Każda z nas skrycie (tudzież nie) marzy choć o jednej rzeczy, której idea zrodziła się w głowie jednego z wielkich designerów. Torebki Louis Vuitton czy trencze Burberry działają na fashionistki niczym magnez...
Nic więc dziwnego, że masowe kolekcje projektantów dla stosunkowo tanich sieciówek przyciągają rzesze potencjanych klientów. Pamiętam te tłumy w Warszawie, gdy Jimmy Choo stworzył kolekcję dla H&M, i te w Nowym Jorku, gdy pojawiły się ubrania spod ręki krawców Lanvin.
Sama dziś po zajęciach wybrałam się do Macy's, by rzucić okiem na to, co stworzył legendarny Karl Lagerfeld dla Impulse.
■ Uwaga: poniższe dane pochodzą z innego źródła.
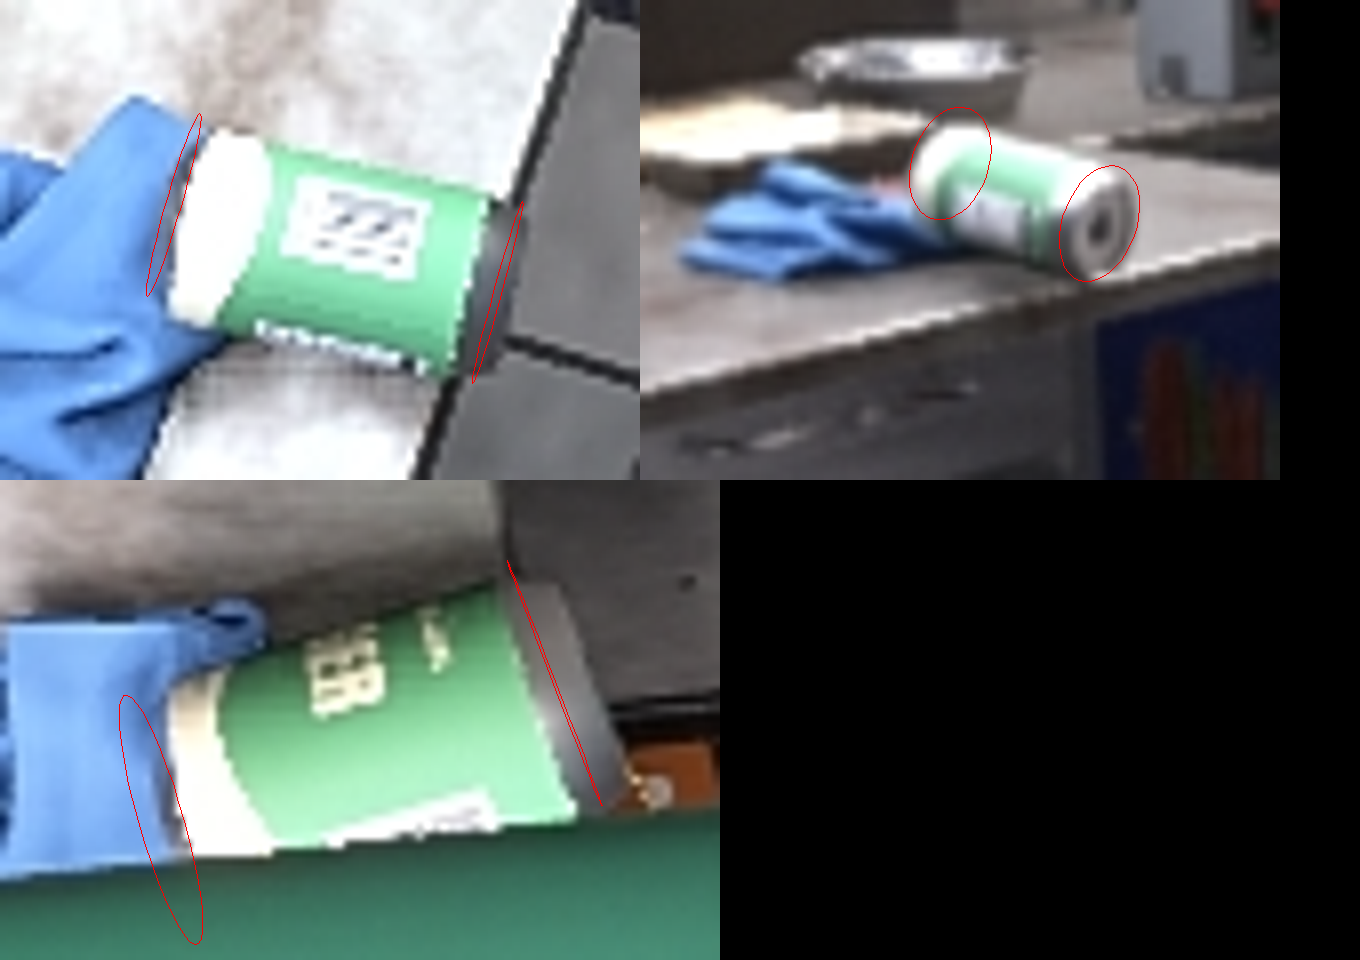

Nie szłam tam z nadto olbrzymim entuzjazmem (jak np. na warehouse sale do Barney's), ale to, co zobaczyłam przyprawiło mnie o dreszcze (i nie były to dreszcze zachwytu). Moim zdaniem kolekcja jest nijaka, jednolita, bez niczego, co by przyciągało uwagę. Rozbieżność cenowa między 50 a 200 dolarów, a ani to ciekawe, ani porządnie uszyte. Jednym słowem banalne i słabe jakościowo. Karlowi Lagerfeldowi dla Impulse mówię NIE.